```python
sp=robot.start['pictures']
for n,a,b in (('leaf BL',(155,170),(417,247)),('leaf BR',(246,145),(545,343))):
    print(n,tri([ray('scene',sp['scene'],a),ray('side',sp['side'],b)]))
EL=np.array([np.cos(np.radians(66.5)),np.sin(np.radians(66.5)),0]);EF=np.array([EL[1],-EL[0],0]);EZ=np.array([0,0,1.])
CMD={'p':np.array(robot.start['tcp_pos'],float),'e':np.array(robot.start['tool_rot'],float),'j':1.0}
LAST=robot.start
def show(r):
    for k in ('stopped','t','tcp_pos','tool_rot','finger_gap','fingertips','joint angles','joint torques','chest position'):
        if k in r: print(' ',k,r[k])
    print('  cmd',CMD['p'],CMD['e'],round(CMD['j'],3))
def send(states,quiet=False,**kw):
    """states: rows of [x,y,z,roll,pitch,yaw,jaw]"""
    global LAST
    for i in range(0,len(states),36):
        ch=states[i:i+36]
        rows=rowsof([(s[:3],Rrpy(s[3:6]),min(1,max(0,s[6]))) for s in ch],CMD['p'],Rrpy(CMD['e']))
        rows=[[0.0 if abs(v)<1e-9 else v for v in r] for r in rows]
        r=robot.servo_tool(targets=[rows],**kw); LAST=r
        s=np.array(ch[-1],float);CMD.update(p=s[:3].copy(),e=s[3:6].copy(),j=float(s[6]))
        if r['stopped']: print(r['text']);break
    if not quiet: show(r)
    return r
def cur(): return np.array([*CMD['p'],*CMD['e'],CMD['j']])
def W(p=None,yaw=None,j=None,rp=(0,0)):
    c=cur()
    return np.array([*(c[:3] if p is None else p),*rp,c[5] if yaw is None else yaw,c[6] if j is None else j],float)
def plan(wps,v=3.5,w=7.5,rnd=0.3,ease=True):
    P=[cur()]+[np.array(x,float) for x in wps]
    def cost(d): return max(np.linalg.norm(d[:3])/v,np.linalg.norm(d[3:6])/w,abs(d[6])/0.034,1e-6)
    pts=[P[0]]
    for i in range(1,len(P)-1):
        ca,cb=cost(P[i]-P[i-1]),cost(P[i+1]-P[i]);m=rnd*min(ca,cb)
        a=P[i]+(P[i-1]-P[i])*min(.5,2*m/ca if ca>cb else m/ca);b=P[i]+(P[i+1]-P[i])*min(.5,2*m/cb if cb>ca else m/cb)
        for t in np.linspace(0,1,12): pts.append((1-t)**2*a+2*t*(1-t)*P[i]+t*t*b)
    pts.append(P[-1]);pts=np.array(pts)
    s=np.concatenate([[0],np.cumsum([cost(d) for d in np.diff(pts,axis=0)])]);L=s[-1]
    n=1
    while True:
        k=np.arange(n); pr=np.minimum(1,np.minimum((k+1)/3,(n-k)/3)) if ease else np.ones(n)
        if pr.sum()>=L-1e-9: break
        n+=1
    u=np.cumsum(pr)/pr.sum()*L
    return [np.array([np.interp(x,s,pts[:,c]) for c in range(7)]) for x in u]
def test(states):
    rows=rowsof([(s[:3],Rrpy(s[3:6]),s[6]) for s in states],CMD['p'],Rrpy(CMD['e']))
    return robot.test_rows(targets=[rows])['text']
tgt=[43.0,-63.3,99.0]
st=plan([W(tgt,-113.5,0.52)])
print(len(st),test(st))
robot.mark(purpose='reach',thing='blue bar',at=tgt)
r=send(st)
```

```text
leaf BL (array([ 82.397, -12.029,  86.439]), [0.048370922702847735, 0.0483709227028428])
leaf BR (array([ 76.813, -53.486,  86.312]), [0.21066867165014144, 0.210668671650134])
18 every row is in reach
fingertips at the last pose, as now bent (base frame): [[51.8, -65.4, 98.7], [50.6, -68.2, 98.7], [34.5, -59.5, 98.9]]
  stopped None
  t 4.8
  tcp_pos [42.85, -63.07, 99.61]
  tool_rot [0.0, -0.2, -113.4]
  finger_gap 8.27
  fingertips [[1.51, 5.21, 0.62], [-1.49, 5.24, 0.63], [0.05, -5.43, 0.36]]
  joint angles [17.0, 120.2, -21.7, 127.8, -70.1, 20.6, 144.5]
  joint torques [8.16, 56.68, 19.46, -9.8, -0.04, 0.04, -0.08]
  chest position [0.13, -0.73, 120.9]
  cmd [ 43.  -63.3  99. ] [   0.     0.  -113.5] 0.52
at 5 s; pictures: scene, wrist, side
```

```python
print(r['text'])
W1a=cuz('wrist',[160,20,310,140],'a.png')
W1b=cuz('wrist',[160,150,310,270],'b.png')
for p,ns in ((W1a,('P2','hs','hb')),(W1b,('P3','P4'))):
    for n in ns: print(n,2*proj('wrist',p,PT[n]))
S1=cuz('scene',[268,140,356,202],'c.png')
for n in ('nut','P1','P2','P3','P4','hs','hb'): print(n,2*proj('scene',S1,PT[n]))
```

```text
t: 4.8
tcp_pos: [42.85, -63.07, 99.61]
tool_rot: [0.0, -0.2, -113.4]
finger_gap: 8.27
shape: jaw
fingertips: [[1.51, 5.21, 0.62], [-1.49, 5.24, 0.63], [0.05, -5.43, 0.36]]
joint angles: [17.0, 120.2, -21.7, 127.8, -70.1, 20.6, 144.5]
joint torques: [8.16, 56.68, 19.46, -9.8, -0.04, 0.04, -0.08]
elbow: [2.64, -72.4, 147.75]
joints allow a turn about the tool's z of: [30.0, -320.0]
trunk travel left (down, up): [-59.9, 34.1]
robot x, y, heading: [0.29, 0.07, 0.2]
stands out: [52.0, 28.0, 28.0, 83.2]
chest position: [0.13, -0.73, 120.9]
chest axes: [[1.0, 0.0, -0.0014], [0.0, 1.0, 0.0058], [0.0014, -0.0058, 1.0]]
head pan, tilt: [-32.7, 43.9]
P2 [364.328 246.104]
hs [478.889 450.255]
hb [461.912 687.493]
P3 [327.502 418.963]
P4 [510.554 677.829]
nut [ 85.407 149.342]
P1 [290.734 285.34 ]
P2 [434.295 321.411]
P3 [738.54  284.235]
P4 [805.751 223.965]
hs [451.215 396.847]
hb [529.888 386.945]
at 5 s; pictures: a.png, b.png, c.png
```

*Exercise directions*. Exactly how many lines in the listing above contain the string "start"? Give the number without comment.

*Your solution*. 3